Why It’s A Good Idea to Have One Website, Even When You Do Multiple Things

Hear me out on this one. Because I know up front it seems like it makes total sense to keep all of your creative work and projects separate from each other by having different websites. The books with the books. The artwork with the artwork. The whatever with the other whatevers.

Logically it does makes sense. Keep everything separate and contained in one place, so that it’s nice and neat and no one gets confused.

Here are the arguments I often hear for having multiple websites:

  • People will get confused if I have multiple projects on one site
  • People will get distracted
  • Readers don’t want to see information about your writing services and writers don’t want to see information about your books, etc.
  • It will be harder to get people interested in what I’m doing/interested in following me if I have too much stuff on one site that doesn’t go together

And, yes, all of those arguments are totally valid. Having multiple websites, one for each project or focus you have, is the traditional way of thinking about marketing.

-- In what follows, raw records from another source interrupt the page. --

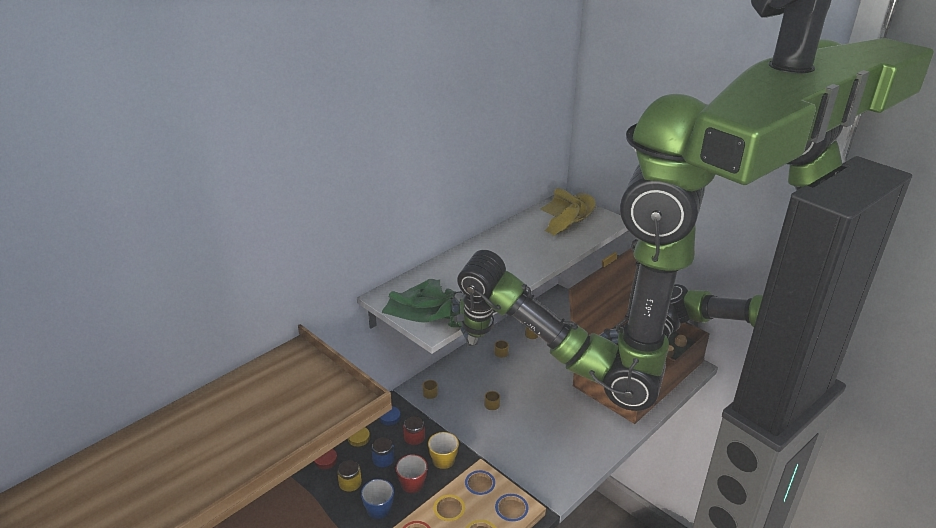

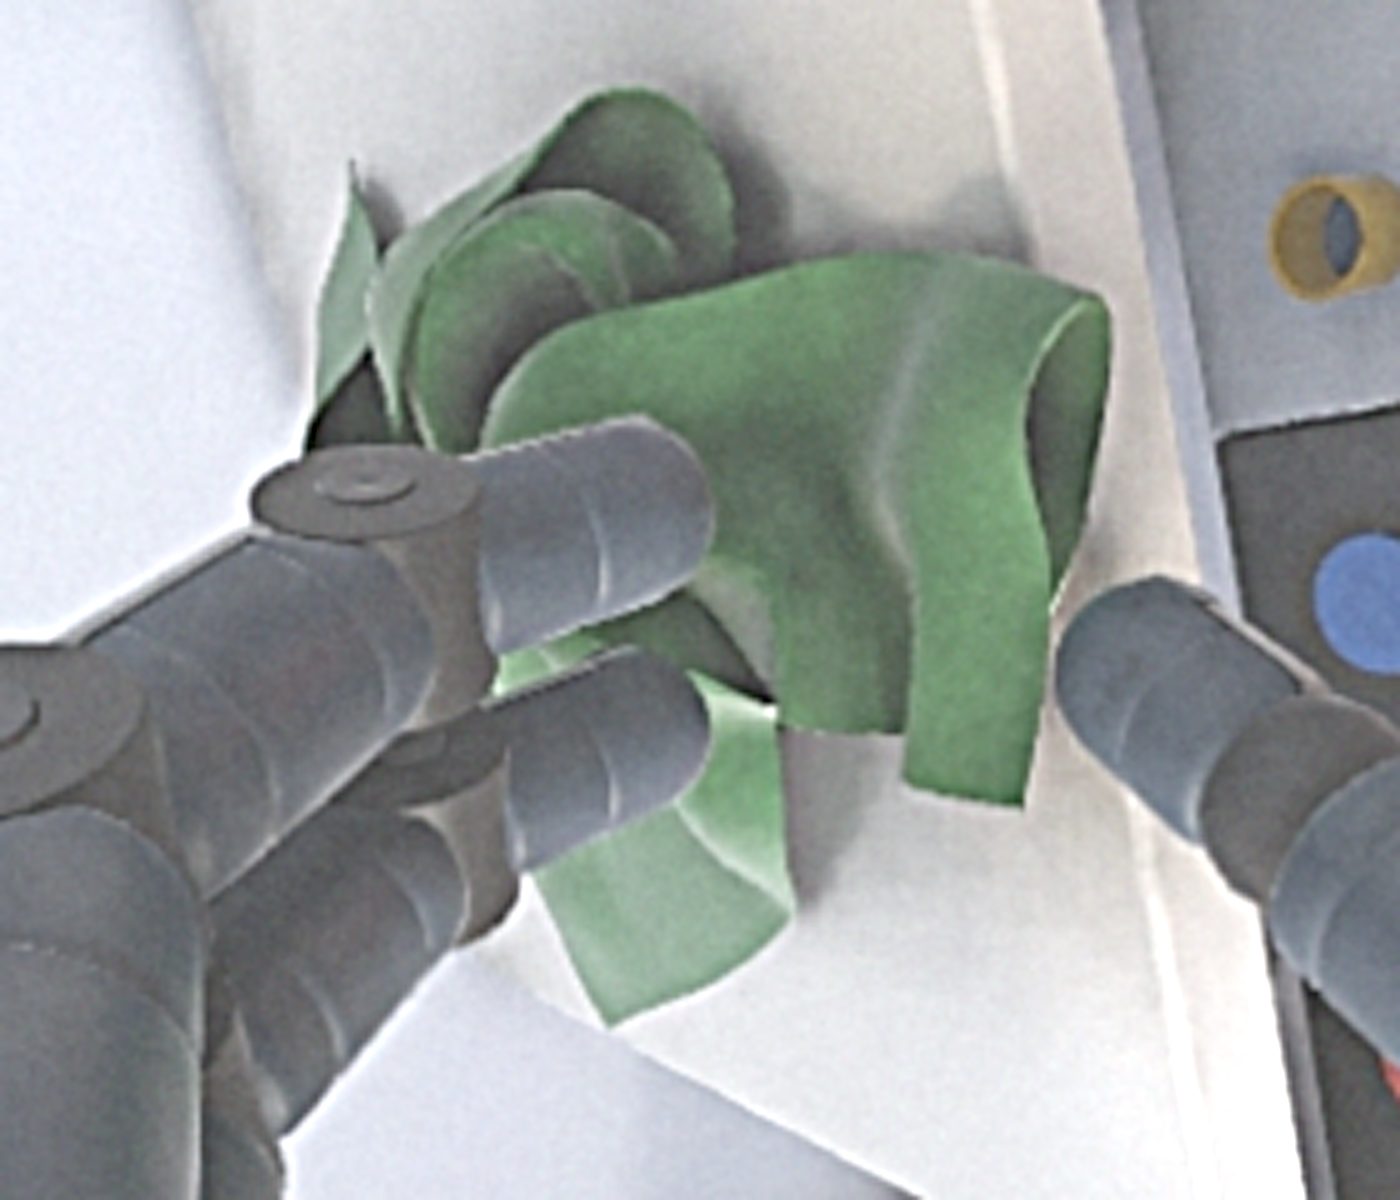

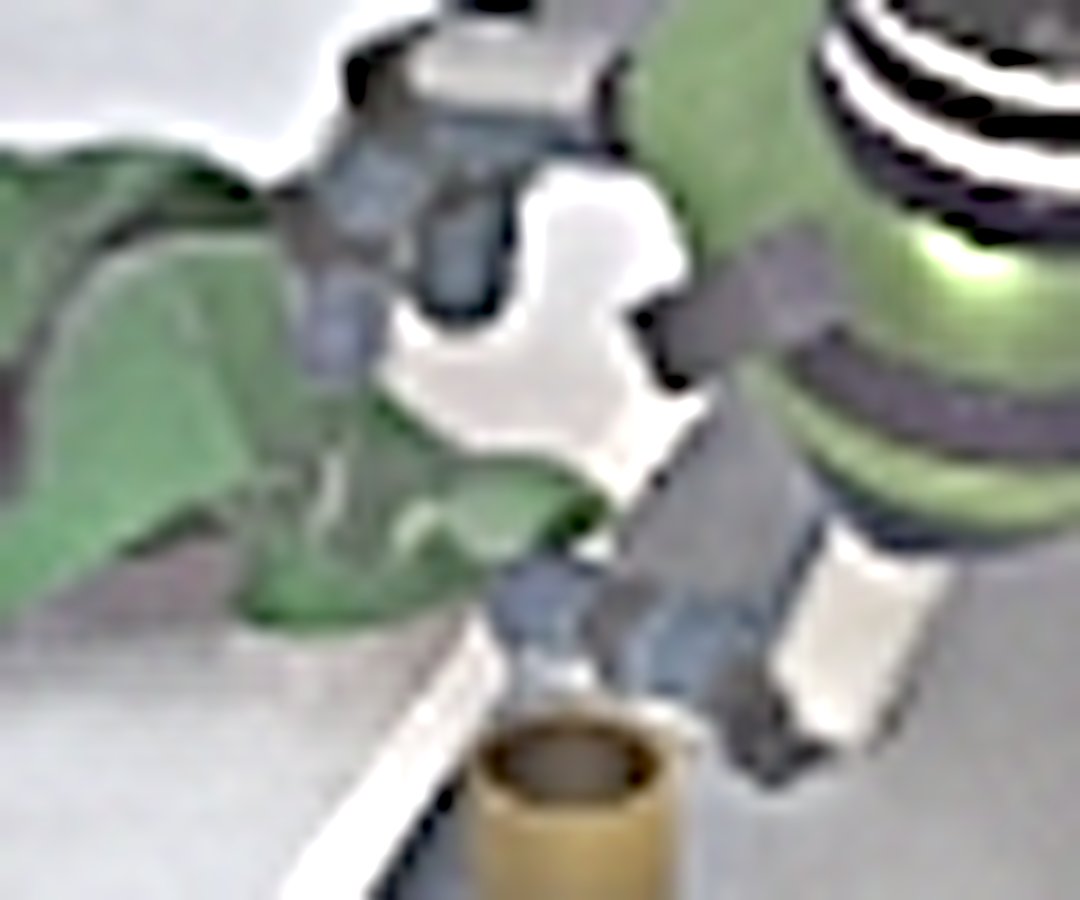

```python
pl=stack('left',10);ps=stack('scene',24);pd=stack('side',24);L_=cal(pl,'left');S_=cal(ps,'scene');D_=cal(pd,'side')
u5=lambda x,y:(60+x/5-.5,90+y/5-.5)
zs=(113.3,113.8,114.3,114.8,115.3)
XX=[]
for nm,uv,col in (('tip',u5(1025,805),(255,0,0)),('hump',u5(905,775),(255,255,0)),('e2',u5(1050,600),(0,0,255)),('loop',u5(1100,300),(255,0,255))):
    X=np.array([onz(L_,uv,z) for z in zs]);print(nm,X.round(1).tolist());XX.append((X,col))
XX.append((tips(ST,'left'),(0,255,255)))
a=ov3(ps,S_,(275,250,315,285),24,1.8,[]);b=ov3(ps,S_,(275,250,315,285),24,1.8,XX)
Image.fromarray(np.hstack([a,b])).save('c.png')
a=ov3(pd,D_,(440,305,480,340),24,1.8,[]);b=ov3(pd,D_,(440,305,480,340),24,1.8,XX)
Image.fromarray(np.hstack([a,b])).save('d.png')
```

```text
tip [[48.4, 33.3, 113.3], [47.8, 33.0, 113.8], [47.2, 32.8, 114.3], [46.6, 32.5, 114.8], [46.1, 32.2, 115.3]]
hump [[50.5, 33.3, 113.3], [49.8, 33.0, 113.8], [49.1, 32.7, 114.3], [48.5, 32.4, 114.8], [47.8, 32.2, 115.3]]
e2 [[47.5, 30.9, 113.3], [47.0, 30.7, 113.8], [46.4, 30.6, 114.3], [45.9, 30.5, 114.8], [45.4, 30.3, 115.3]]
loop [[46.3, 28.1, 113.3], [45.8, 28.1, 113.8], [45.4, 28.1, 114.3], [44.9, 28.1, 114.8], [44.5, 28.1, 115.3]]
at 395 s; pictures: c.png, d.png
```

But there’s a better and much more effective way to think about it: the Digital Age way.

In the Digital Age, there is power in being YOU. There is no one else in the world exactly like you–there never has been and there never will be.

Being you makes you unique, automatically.

So rather than try to separate or compartmentalize all the different things that make up who you are and what you do (which is the traditional way of doing it), put them all together with YOU as the thing that ties it all together.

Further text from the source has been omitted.